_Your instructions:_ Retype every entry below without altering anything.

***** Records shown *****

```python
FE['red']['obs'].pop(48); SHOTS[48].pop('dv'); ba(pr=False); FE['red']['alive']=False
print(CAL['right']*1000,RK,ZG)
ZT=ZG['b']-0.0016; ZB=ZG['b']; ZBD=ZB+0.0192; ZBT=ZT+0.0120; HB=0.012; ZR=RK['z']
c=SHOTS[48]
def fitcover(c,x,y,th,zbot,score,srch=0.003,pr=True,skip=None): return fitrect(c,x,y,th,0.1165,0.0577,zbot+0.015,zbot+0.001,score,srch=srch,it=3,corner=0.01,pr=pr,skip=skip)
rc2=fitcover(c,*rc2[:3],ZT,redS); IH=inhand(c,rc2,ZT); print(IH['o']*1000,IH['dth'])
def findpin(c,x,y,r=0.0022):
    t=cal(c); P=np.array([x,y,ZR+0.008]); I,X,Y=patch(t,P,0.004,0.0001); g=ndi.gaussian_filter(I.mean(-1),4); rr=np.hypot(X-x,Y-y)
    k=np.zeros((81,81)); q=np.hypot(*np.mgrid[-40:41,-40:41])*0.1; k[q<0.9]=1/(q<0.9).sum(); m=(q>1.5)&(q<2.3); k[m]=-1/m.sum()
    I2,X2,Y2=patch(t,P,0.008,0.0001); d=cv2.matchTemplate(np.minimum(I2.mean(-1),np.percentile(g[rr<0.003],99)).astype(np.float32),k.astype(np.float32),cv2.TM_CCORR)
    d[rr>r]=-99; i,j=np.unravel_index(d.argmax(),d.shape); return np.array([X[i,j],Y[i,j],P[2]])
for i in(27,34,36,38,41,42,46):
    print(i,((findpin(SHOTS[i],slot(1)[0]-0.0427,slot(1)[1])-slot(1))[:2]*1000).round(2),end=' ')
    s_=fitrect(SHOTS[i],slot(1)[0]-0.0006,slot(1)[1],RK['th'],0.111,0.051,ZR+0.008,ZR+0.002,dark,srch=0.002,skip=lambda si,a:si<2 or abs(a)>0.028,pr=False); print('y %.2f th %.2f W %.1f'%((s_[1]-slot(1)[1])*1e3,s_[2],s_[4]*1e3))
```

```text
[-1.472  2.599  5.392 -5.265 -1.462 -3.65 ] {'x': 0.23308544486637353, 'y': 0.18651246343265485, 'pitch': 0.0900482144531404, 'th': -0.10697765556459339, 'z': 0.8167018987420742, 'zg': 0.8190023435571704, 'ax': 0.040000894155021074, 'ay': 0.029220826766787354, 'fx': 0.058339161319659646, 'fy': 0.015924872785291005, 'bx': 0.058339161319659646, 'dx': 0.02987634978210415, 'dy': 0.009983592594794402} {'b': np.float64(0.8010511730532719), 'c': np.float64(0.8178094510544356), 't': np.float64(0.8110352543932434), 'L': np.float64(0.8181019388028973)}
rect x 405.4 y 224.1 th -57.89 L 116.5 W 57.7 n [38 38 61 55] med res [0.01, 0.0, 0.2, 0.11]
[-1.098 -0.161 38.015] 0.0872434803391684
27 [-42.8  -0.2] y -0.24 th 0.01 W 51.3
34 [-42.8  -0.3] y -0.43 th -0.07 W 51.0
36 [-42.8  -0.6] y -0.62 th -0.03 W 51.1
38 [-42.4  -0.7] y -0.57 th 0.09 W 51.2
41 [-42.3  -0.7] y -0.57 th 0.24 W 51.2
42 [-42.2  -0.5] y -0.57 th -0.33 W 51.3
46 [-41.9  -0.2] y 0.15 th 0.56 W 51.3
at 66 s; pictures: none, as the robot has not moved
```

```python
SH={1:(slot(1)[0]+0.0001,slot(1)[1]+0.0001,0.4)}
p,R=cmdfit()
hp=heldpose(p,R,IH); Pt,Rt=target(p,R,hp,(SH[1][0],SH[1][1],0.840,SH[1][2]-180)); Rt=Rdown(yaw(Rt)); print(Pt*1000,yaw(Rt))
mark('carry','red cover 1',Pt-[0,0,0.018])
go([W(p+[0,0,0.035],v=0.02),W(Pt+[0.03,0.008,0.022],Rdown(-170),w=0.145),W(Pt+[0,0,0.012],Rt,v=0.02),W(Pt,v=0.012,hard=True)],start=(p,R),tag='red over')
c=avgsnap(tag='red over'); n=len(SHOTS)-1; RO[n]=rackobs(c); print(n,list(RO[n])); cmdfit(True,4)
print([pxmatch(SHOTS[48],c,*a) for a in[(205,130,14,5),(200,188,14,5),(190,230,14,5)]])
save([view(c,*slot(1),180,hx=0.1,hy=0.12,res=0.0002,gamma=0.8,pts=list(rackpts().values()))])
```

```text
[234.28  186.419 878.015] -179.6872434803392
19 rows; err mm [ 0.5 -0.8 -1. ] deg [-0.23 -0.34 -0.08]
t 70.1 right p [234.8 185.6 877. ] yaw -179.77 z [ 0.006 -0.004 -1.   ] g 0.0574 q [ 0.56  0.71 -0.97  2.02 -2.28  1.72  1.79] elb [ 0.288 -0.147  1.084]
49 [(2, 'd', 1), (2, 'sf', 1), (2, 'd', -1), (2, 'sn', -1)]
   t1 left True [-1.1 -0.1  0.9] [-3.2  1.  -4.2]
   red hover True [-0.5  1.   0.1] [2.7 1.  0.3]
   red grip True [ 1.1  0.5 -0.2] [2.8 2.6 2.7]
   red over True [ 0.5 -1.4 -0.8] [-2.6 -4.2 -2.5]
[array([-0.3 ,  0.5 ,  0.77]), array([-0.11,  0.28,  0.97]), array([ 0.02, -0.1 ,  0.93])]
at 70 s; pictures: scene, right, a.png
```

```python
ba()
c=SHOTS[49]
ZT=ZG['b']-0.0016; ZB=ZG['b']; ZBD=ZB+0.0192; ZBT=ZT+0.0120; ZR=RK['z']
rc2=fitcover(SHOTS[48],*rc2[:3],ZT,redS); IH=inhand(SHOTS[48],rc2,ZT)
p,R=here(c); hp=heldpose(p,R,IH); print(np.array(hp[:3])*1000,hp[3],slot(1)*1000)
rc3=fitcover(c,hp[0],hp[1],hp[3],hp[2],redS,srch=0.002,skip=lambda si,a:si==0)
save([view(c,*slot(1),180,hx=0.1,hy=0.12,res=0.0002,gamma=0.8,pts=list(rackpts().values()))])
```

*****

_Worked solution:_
```python
FE['red']['obs'].pop(48); SHOTS[48].pop('dv'); ba(pr=False); FE['red']['alive']=False
print(CAL['right']*1000,RK,ZG)
ZT=ZG['b']-0.0016; ZB=ZG['b']; ZBD=ZB+0.0192; ZBT=ZT+0.0120; HB=0.012; ZR=RK['z']
c=SHOTS[48]
def fitcover(c,x,y,th,zbot,score,srch=0.003,pr=True,skip=None): return fitrect(c,x,y,th,0.1165,0.0577,zbot+0.015,zbot+0.001,score,srch=srch,it=3,corner=0.01,pr=pr,skip=skip)
rc2=fitcover(c,*rc2[:3],ZT,redS); IH=inhand(c,rc2,ZT); print(IH['o']*1000,IH['dth'])
def findpin(c,x,y,r=0.0022):
    t=cal(c); P=np.array([x,y,ZR+0.008]); I,X,Y=patch(t,P,0.004,0.0001); g=ndi.gaussian_filter(I.mean(-1),4); rr=np.hypot(X-x,Y-y)
    k=np.zeros((81,81)); q=np.hypot(*np.mgrid[-40:41,-40:41])*0.1; k[q<0.9]=1/(q<0.9).sum(); m=(q>1.5)&(q<2.3); k[m]=-1/m.sum()
    I2,X2,Y2=patch(t,P,0.008,0.0001); d=cv2.matchTemplate(np.minimum(I2.mean(-1),np.percentile(g[rr<0.003],99)).astype(np.float32),k.astype(np.float32),cv2.TM_CCORR)
    d[rr>r]=-99; i,j=np.unravel_index(d.argmax(),d.shape); return np.array([X[i,j],Y[i,j],P[2]])
for i in(27,34,36,38,41,42,46):
    print(i,((findpin(SHOTS[i],slot(1)[0]-0.0427,slot(1)[1])-slot(1))[:2]*1000).round(2),end=' ')
    s_=fitrect(SHOTS[i],slot(1)[0]-0.0006,slot(1)[1],RK['th'],0.111,0.051,ZR+0.008,ZR+0.002,dark,srch=0.002,skip=lambda si,a:si<2 or abs(a)>0.028,pr=False); print('y %.2f th %.2f W %.1f'%((s_[1]-slot(1)[1])*1e3,s_[2],s_[4]*1e3))
```

```text
[-1.472  2.599  5.392 -5.265 -1.462 -3.65 ] {'x': 0.23308544486637353, 'y': 0.18651246343265485, 'pitch': 0.0900482144531404, 'th': -0.10697765556459339, 'z': 0.8167018987420742, 'zg': 0.8190023435571704, 'ax': 0.040000894155021074, 'ay': 0.029220826766787354, 'fx': 0.058339161319659646, 'fy': 0.015924872785291005, 'bx': 0.058339161319659646, 'dx': 0.02987634978210415, 'dy': 0.009983592594794402} {'b': np.float64(0.8010511730532719), 'c': np.float64(0.8178094510544356), 't': np.float64(0.8110352543932434), 'L': np.float64(0.8181019388028973)}
rect x 405.4 y 224.1 th -57.89 L 116.5 W 57.7 n [38 38 61 55] med res [0.01, 0.0, 0.2, 0.11]
[-1.098 -0.161 38.015] 0.0872434803391684
27 [-42.8  -0.2] y -0.24 th 0.01 W 51.3
34 [-42.8  -0.3] y -0.43 th -0.07 W 51.0
36 [-42.8  -0.6] y -0.62 th -0.03 W 51.1
38 [-42.4  -0.7] y -0.57 th 0.09 W 51.2
41 [-42.3  -0.7] y -0.57 th 0.24 W 51.2
42 [-42.2  -0.5] y -0.57 th -0.33 W 51.3
46 [-41.9  -0.2] y 0.15 th 0.56 W 51.3
at 66 s; pictures: none, as the robot has not moved
```

```python
SH={1:(slot(1)[0]+0.0001,slot(1)[1]+0.0001,0.4)}
p,R=cmdfit()
hp=heldpose(p,R,IH); Pt,Rt=target(p,R,hp,(SH[1][0],SH[1][1],0.840,SH[1][2]-180)); Rt=Rdown(yaw(Rt)); print(Pt*1000,yaw(Rt))
mark('carry','red cover 1',Pt-[0,0,0.018])
go([W(p+[0,0,0.035],v=0.02),W(Pt+[0.03,0.008,0.022],Rdown(-170),w=0.145),W(Pt+[0,0,0.012],Rt,v=0.02),W(Pt,v=0.012,hard=True)],start=(p,R),tag='red over')
c=avgsnap(tag='red over'); n=len(SHOTS)-1; RO[n]=rackobs(c); print(n,list(RO[n])); cmdfit(True,4)
print([pxmatch(SHOTS[48],c,*a) for a in[(205,130,14,5),(200,188,14,5),(190,230,14,5)]])
save([view(c,*slot(1),180,hx=0.1,hy=0.12,res=0.0002,gamma=0.8,pts=list(rackpts().values()))])
```

```text
[234.28  186.419 878.015] -179.6872434803392
19 rows; err mm [ 0.5 -0.8 -1. ] deg [-0.23 -0.34 -0.08]
t 70.1 right p [234.8 185.6 877. ] yaw -179.77 z [ 0.006 -0.004 -1.   ] g 0.0574 q [ 0.56  0.71 -0.97  2.02 -2.28  1.72  1.79] elb [ 0.288 -0.147  1.084]
49 [(2, 'd', 1), (2, 'sf', 1), (2, 'd', -1), (2, 'sn', -1)]
   t1 left True [-1.1 -0.1  0.9] [-3.2  1.  -4.2]
   red hover True [-0.5  1.   0.1] [2.7 1.  0.3]
   red grip True [ 1.1  0.5 -0.2] [2.8 2.6 2.7]
   red over True [ 0.5 -1.4 -0.8] [-2.6 -4.2 -2.5]
[array([-0.3 ,  0.5 ,  0.77]), array([-0.11,  0.28,  0.97]), array([ 0.02, -0.1 ,  0.93])]
at 70 s; pictures: scene, right, a.png
```

```python
ba()
c=SHOTS[49]
ZT=ZG['b']-0.0016; ZB=ZG['b']; ZBD=ZB+0.0192; ZBT=ZT+0.0120; ZR=RK['z']
rc2=fitcover(SHOTS[48],*rc2[:3],ZT,redS); IH=inhand(SHOTS[48],rc2,ZT)
p,R=here(c); hp=heldpose(p,R,IH); print(np.array(hp[:3])*1000,hp[3],slot(1)*1000)
rc3=fitcover(c,hp[0],hp[1],hp[3],hp[2],redS,srch=0.002,skip=lambda si,a:si==0)
save([view(c,*slot(1),180,hx=0.1,hy=0.12,res=0.0002,gamma=0.8,pts=list(rackpts().values()))])
```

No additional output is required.